The dead couple left behind their terror tool of choice the Apple iPhone5C which could contain vital information on their plans, contacts and, most importantly, future terror plots by other ISIS sympathizers. The terror weapon is locked with Apple encryption technology that prevents state and federal agents from accessing information that could save lives.
Cook, in a public statement, said a software backdoor to the Apple iPhone is “too dangerous to create.” It may be too dangerous not to create. The government wants a work around to privacy that would allow them to use unlimited random codes to safely access the phone’s information.  Data are ordinarily deleted after minimal random attempts.
The Apple iPhone used by Farook and Malik and millions of others is an incredible communications device that Steve Jobs created and forever changed the world and the way business, legal and otherwise, is done.
It has also become a ubiquitous device for everything from entertainment to time saving apps to a recruiting station for terrorists and as an aid to kill innocent Americans. I believe Jobs would have realized that and cooperated with the FBI.
Cook wants to protect the privacy of two dead terrorists by denying law enforcement officials access to information that could save lives and provide valuable intelligence in the global fight against terror
in the name of good business. He argues it would be bad for the company and its customers to help the FBI with the technology to access user information. It would leave customers open to increased risk of cyber thieves and other criminals.
The risks are great from Cook cooperating with the feds or keeping the closet door shut on his customers. Washington officials, the family members of those killed in San Bernardino and most assuredly ISIS terrorists are looking to Cook to see what the future will look like for them and the rest of us. If only Jobs were here for Cook to consult.
Instead my fellow Alabamian and fellow Auburn University alum must seek counsel technologically and find a way for Apple to balance privacy and security in a time of serious and deadly global terror threats. If Cook finds a way philosophically and technologically to make this bridge, he may become one of America’s great corporate and global leaders like Jobs.

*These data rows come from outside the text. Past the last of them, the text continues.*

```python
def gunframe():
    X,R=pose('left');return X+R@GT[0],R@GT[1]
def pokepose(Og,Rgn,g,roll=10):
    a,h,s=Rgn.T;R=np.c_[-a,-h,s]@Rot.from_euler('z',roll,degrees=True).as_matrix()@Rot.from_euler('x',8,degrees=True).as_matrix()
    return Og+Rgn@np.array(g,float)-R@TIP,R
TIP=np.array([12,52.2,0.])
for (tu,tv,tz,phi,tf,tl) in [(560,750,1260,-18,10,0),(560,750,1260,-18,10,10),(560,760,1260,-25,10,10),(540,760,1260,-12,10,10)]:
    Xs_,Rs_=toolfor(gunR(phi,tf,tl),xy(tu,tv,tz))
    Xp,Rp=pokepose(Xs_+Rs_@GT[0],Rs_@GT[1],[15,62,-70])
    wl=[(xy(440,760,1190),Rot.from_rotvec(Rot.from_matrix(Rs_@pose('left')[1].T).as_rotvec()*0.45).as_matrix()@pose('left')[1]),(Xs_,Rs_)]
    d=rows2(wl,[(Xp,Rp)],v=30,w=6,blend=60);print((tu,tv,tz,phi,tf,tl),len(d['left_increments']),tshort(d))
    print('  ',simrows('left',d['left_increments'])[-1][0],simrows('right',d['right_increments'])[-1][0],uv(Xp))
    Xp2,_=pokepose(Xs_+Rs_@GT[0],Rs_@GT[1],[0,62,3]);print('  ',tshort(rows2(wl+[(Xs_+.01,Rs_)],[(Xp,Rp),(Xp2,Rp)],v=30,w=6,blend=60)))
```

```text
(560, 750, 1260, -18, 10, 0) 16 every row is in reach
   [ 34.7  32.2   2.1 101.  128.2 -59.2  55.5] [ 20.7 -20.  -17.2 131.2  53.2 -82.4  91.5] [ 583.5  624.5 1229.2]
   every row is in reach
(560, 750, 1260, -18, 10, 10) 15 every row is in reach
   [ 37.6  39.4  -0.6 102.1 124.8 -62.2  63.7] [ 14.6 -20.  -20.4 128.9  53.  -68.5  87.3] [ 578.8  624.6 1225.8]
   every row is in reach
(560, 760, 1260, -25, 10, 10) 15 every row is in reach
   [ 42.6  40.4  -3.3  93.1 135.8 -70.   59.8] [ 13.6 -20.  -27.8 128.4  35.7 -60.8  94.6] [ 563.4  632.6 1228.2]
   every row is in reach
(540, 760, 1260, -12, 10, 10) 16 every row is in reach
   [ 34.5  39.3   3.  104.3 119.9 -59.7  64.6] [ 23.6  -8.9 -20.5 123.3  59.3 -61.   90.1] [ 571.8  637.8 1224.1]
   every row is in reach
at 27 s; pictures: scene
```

In ordinary times and under different circumstances, Cook would be right to fight access to customer information. But the times are not ordinary and terrorists are always looking for technological ways to attack our country, our families and our way of life.
The terrorists are effectively using our freedoms and laws to their advantage against us and Tim Cook needs to reconsider his strong willed opposition to cooperating with the government that gives him
the economic system and personal freedom to be the wealthy CEO he is.
He needs to find a way to join in the fight against terror not aid it. Failure to do so could lead to more tragedies he could have helped prevent.
The Apple annual meeting is next week. Security will be extremely heavy for Mr. Cook, board members including Al Gore and stockholders.
That is as it should be. Everyone needs to be protected from the constant threat of terror attacks. Just ask the families of those killed in Paris and San Bernardino.  Apple iPhones should be the product Jobs envisioned them to be to make our lives easier not devices of terrorists to create chaos and endanger lives.

Longtime Washington diplomat Jim Patterson writes from Washington and Silicon Valley.